Escuchar eso del prometido de otra le resultó inaceptable. Instintivamente dio un paso atrás.
—Tiene una prometida, Su Majestad, y ese cumplido no es apropiado.
—Sabes bien que es un matrimonio por conveniencia. Ni la princesa ni yo lo deseamos. Son las circunstancias. Además, no es culpa mía que su doncella me resulte mucho más atractiva que ella.
Ayshel sintió el calor subirle al rostro al comprender por qué la había hecho llamar. Le pareció indignante.
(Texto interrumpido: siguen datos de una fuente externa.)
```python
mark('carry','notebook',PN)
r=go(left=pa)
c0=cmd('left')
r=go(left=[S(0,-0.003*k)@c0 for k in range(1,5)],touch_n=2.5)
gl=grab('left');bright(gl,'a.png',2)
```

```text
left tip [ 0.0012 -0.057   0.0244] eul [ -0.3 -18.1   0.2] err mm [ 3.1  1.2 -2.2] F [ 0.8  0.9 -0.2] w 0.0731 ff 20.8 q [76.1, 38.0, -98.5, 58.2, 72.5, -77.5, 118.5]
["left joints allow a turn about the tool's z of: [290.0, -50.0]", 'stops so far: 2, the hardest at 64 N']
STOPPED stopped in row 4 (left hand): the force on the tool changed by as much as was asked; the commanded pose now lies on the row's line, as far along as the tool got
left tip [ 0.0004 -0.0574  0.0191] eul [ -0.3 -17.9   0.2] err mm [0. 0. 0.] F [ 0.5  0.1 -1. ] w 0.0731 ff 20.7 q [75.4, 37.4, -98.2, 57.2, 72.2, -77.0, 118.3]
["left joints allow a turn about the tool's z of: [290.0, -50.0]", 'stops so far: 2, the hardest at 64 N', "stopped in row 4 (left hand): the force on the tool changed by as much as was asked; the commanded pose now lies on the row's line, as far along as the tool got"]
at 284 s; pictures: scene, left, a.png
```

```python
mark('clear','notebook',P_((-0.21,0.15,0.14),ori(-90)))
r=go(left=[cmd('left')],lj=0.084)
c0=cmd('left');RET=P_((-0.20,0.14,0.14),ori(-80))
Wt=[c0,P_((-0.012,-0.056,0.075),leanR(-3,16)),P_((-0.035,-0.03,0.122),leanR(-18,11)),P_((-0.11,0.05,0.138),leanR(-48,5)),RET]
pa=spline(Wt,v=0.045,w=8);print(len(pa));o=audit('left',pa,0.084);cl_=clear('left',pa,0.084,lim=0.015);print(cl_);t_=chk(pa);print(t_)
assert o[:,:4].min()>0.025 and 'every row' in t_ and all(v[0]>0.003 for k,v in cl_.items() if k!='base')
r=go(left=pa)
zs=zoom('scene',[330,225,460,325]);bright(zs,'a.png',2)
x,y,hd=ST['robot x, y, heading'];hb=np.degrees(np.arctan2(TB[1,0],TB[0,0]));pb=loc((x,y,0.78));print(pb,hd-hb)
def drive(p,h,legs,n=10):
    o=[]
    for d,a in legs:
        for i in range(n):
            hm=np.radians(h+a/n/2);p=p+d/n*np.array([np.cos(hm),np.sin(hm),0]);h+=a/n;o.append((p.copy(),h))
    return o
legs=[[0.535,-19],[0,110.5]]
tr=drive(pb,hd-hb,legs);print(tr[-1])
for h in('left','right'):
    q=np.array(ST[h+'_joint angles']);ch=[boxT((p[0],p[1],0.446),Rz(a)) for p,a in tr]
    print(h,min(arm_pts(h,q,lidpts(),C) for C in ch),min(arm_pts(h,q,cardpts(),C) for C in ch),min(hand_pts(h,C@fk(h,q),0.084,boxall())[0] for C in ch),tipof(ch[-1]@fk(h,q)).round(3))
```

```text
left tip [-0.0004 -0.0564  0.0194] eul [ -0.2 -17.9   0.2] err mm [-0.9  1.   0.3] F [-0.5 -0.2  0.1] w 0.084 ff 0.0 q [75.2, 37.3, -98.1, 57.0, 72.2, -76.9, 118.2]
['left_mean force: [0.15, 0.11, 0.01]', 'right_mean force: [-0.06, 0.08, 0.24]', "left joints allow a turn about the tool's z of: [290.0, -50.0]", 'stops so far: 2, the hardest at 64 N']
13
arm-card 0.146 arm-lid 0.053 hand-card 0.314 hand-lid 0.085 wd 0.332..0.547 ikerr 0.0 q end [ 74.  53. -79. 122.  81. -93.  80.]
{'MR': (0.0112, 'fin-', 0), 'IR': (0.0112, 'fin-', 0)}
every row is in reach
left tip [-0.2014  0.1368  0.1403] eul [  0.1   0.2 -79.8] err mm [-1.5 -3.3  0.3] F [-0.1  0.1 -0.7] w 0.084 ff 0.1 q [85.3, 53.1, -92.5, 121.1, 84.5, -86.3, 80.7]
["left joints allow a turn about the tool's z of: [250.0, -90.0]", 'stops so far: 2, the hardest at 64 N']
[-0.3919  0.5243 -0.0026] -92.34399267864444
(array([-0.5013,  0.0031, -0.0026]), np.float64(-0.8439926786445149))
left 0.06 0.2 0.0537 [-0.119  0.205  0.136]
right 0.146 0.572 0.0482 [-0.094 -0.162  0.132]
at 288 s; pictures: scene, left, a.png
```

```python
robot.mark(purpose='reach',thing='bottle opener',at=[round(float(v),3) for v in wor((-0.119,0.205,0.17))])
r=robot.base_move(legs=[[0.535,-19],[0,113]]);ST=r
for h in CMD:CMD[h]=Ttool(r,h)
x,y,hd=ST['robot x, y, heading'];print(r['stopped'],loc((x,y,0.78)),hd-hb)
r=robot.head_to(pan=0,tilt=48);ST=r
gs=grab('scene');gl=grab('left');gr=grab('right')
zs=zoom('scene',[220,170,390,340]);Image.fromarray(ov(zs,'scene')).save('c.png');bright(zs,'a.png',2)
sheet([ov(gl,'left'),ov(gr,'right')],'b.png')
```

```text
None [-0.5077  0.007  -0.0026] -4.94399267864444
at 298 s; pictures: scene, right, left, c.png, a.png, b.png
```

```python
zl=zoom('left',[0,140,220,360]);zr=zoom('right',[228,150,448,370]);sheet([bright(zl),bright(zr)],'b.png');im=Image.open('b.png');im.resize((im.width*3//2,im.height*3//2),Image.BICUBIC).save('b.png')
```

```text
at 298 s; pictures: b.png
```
No sabía su terrible secreto, solo quería divertirse. ¡Y eso el primer día de su llegada! Temía imaginar qué vendría después.
—Oh, claro... Mientras la princesa le guarda fidelidad y cría a sus hijos, usted se divierte a sus espaldas. Muy noble de su parte.
—No, no es eso. No lo entiendes —el hombre se pasó una mano por el cabello, despeinándolo, y luego se frotó el rostro con cansancio. Sus ojos color chocolate se clavaron en los de la muchacha y suspiró—. ¿Qué voy a hacer contigo?
—Podría dejarme regresar a Oturia.
—Eso no será posible antes de la boda —Reynard se alejó y fue hacia el escritorio. Pasó los dedos por unos papeles amarillentos y volvió a mirarla, de pie junto a la puerta—. ¿Tú me consideras atractivo?
En ese momento, Ayshel sintió que el aire le faltaba. No esperaba semejante pregunta, y lo peor era que no existía una respuesta correcta. Se sentía como un ratón acorralado. Lo observó con atención: la complexión fuerte, los rasgos perfectos, los ojos azules en los que una podría perderse… Sin duda era un hombre apuesto, pero decirlo en voz alta equivalía a firmar su sentencia. Y tampoco podía negar lo evidente. Con ambas manos tiró del cinturón y ajustó el albornoz sobre el vientre.
—No debería hacerle esas preguntas a una muchacha.
—¿Por qué no? Yo fui sincero al confesarte que me gustas.
—Porque usted... usted... —Ayshel se quedó sin aliento, incapaz de hallar las palabras adecuadas. Bajó la cabeza y murmuró—: usted es el rey.
—¿Y eso significa que no puedo ser guapo?